As always I headed over to Pinterest to see what kind of images there were already out there from back in the day. At some point when the weather improves I’ll be looking to do an outdoor on location shoot with a model dressed in authentic clothing and with a Spitfire but for this particular shoot as it was going to be an indoors I wanted to go for something where the subject would have been sat at a table, maybe reading a newspaper and smoking a cigarette.

I got this idea too from having watched the Battle of Britain movie (for the xxth time)

RAF

A couple of weeks prior to the photo shoot I’d been presenting at a 3 day event in London for Elinchrom and The Flash Centre and photographing make model Lewis Thompson. Spoke with him about the RAF shoot at the event discussing ideas I had for the final picture and he was instantly onboard, so then it was a matter of sourcing an authentic 1940’s RAF uniform.

Sourcing the Clothing / Uniform

Starting this project has been a real eye opener to what is available out there and quite often right on your doorstep as a dear friend of mine, Anthony Crothers who has helped me on many shoots before found that there were a number of suppliers to the TV and Film Industry based in Wales. One in particular was Marigold and we’ve used them a few times now and will undoubtedly be calling there again due to the huge amount of clothing and props they have available for all manner of era and genre.

As this photo shoot was going to be held in Birmingham I needed to source a supplier a little closer to home and this was as easy as using Google, typing in 1940 Uniform Hire and voilà.

Having looked at some of the websites I opted to go with a supplier who not only offered a great range of authentic uniforms but an extremely good price  for a weeks hire and delivered to the door. With Lewis having given me all his measurements (Height, Chest, Waist, Inside Leg, Shoe Size, Hat Size) I called and spoke to the owner who clearly had a copious amount of knowledge of the 40’s and who guided me through what I needed, placed the order and it arrived the following morning…

RAF

One thing I did (and I’m so glad I did) was order a size bigger in the jacket as back in the 40’s folks generally weren’t quite so built so to allow for Lewis’ shoulders and width of back the extra size meant it was a perfect fit.

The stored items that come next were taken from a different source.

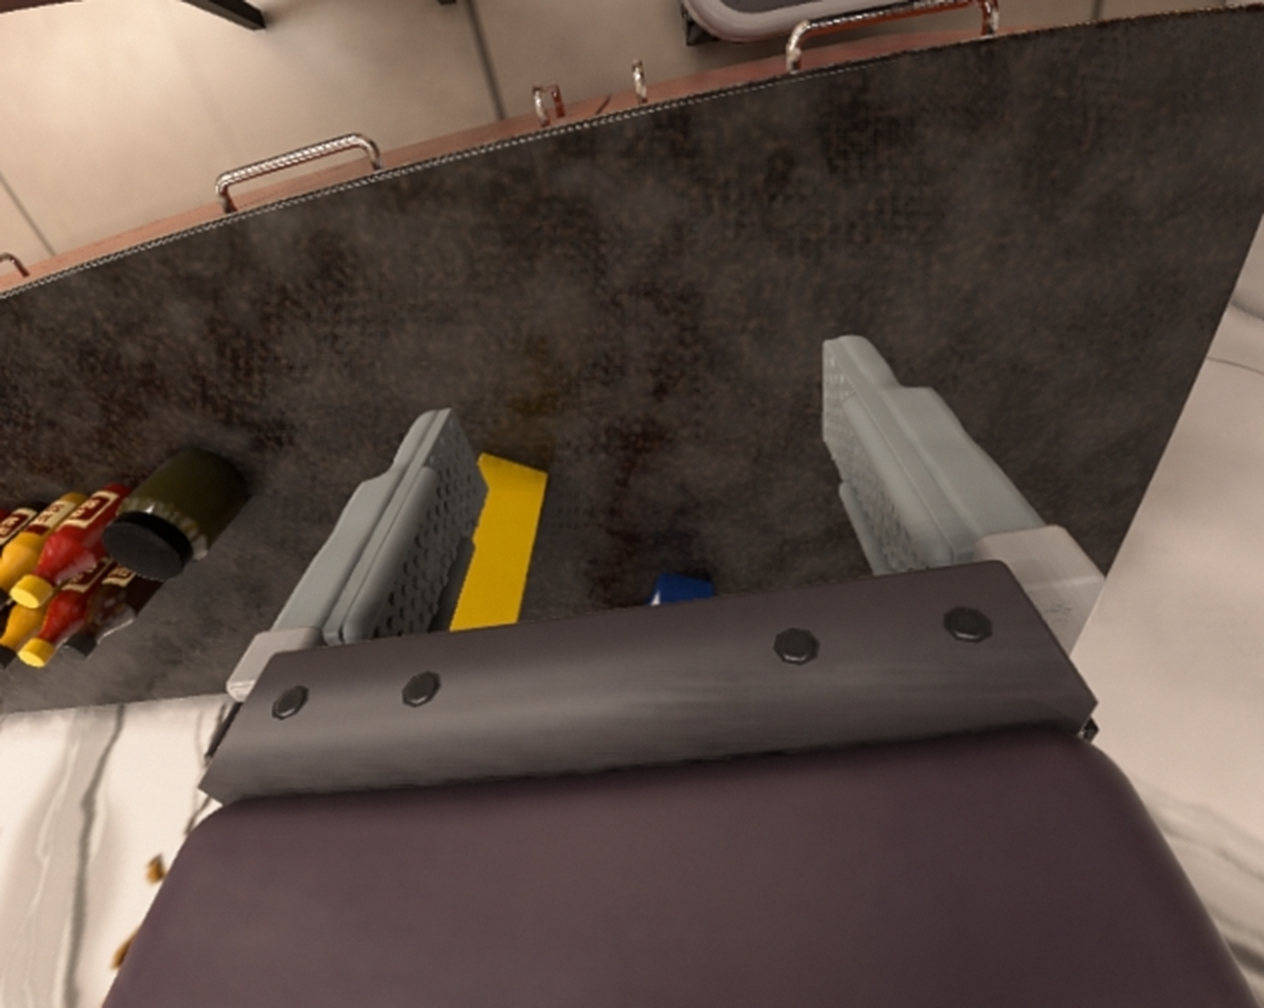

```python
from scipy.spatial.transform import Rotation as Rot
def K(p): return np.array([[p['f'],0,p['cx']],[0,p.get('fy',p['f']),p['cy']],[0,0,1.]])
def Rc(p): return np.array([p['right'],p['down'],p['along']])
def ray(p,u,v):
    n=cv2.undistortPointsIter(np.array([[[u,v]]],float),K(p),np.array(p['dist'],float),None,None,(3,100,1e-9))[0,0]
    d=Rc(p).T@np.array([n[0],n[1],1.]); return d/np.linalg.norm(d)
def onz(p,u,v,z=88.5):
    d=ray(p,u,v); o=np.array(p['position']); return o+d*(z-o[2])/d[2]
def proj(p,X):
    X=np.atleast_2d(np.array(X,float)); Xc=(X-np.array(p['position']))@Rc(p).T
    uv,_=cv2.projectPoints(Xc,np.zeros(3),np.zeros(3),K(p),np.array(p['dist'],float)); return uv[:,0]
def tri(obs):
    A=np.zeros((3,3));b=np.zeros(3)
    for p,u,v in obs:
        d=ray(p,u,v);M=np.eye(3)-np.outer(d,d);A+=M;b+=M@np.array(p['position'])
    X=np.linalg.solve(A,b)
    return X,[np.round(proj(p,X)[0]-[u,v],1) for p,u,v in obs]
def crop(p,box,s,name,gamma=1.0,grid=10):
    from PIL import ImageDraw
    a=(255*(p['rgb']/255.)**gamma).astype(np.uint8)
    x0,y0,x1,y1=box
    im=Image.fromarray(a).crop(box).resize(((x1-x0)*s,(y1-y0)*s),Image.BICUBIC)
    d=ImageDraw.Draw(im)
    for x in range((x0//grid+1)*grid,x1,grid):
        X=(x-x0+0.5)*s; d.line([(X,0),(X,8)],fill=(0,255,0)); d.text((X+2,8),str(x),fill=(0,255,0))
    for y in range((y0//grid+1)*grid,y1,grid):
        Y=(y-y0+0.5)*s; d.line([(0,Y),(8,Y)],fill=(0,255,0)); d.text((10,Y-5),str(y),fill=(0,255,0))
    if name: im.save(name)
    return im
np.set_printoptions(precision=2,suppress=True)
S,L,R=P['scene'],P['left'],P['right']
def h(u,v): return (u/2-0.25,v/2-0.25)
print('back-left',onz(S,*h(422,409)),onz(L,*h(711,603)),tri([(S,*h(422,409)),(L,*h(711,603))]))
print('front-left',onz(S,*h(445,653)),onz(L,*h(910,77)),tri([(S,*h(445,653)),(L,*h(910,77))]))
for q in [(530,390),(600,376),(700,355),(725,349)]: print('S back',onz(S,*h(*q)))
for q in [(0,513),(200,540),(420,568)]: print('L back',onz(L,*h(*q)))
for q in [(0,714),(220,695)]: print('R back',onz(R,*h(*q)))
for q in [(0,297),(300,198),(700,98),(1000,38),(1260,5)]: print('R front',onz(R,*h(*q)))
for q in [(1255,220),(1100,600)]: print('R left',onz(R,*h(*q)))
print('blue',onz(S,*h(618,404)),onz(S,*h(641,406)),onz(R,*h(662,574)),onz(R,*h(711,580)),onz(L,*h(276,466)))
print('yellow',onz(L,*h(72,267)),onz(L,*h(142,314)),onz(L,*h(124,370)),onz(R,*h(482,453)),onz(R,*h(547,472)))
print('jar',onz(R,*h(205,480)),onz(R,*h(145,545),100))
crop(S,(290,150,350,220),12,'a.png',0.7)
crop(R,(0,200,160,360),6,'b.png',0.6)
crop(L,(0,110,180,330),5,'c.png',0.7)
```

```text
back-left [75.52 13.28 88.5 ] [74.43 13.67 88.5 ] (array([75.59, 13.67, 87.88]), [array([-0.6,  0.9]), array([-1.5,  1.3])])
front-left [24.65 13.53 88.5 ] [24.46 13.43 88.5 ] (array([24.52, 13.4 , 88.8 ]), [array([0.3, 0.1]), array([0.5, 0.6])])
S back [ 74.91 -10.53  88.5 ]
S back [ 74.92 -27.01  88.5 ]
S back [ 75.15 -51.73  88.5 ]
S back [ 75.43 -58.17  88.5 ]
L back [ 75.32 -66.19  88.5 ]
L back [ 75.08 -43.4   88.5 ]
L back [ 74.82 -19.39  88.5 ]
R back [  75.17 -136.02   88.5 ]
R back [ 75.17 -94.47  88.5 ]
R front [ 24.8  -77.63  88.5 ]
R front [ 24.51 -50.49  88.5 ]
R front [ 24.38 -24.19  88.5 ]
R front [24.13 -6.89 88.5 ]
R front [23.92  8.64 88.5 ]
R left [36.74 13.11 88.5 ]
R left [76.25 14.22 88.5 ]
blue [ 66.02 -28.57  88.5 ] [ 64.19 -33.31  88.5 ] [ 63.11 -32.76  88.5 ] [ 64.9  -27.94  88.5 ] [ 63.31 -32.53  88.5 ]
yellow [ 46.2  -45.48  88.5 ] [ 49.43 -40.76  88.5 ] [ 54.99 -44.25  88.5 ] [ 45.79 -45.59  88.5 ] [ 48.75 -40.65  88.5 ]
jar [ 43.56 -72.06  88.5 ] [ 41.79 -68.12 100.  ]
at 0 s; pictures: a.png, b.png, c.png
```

When placing orders for clothing such as this it’s essential that you hire authentic clothing because although there are a lot of suppliers, a lot of them produce clothing / uniform that is more suited for fancy dress and will likely not have the correct buttons, decor and so on. It’s attention to detail like this that will make a huge difference to your final result because let’s face it, a great model with great lighting and great post production will be ruined if there’s a glaringly obvious mistake, so it’s always best to check with folks in the know that what you are getting is correct for that era. Make sense?

Sourcing the Props

I still can’t believe my luck when it came to the props. My wife Anne mentioned about an Antiques Centre she’d been to recently and so convinced I’d find what I needed there we headed off. It was only a short drive away, 20 minutes or so which again goes to show that when you start projects it’s amazing what you’ll discover on your doorstep.

The table, chair, tankard and ashtray … all for £55! That’s a Bargain! The newspapers aren’t originals but were replicas that I ordered off Amazon (is there anything you can’t get off Amazon?!?!) and they cost around £3 each.

Oh and because the chair had been re-upholstered the material looked way too clean and new so (Anne’s idea) rub it over with old tea to give it the aged effect and it worked a treat!

RAF 1940

There were other props used in the shoot too but these were ones that I already owned beforehand, namely a cigarette case, match case and hip flask; I’ve got a growing collection of memorabilia that I’ve got on my bookshelf in my office and intend to grow over the coming months / years. Oh and of course there were the cigarettes which being a non smoker I had to buy … geez how expensive were they!?!?!?

1940 Props

The Studio Set Up – K.I.S.S. (Keep It Simple Silly)

Now obviously as I said this is forming part of my ongoing 1940’s Personal Project with a view, amongst other plans, of holding my first exhibition at the end of this year, I am opting for a classical Rembrandt style of lighting. Inspiration for the mood and feel came from a mixture of places: by looking at photographs from the era but also looking at photographs of two of my favourite Photographers, Yousuf Karsh and Annie Leibovitz.

I’ve written about this style of lighting that I’m currently favouring a few times and have also recorded a few videos covering it (see below). Here though you can see some frames from some video footage taken during this RAF photo shoot using my iPhone and the DJI Osmo Mobile gimble:

Elinchrom

Aside from the camera and lens, the main set up for this entire shoot consisted of:

  • Light / Studio Head: Elinchrom ELC Pro HD 1000
  • Light Modifier: Elinchrom Rotalux 135cm (50″) Octa Softbox
  • Background: Canvas Background (one I had made by Gravity Backdrops for about £130-ish)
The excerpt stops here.